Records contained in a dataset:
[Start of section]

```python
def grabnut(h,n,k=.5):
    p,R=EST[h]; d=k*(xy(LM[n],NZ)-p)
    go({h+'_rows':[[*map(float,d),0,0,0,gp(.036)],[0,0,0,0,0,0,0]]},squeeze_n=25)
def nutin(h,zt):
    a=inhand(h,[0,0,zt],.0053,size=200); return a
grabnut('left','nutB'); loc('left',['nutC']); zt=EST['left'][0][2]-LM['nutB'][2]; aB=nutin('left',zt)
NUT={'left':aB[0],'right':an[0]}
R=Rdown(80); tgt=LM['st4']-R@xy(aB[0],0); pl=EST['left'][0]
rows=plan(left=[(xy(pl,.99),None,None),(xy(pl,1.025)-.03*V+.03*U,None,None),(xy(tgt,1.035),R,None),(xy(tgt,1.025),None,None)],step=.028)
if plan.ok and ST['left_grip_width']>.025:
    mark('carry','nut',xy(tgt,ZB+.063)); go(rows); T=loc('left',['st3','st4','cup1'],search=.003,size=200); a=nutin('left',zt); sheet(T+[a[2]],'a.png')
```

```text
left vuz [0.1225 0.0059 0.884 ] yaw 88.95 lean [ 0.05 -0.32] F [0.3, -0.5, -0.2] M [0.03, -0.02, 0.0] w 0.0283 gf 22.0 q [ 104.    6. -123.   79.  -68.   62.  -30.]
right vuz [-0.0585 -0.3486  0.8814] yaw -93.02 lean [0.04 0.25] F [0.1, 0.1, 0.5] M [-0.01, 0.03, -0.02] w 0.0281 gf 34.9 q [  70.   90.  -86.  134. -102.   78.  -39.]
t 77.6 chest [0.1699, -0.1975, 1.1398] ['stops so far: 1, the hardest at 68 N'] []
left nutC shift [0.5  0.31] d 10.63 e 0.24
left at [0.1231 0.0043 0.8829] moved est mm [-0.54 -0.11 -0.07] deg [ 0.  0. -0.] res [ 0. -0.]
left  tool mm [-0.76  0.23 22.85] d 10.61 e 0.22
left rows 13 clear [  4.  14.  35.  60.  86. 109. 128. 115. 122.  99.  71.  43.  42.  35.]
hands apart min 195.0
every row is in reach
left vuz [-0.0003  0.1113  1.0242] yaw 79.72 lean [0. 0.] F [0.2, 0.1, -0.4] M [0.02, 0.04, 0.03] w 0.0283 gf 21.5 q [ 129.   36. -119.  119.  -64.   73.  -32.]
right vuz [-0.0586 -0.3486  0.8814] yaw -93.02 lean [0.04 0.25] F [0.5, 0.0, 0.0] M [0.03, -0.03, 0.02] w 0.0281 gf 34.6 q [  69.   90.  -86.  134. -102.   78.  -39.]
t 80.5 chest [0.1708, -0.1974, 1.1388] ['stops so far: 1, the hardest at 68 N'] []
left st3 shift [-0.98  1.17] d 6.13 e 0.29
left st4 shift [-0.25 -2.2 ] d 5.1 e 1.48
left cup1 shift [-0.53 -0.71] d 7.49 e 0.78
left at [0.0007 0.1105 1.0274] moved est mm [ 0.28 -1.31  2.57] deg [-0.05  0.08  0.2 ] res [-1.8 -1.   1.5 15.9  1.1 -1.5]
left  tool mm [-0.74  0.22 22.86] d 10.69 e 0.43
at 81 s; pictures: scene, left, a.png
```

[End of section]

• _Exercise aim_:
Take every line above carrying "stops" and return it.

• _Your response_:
t 77.6 chest [0.1699, -0.1975, 1.1398] ['stops so far: 1, the hardest at 68 N'] []
t 80.5 chest [0.1708, -0.1974, 1.1388] ['stops so far: 1, the hardest at 68 N'] []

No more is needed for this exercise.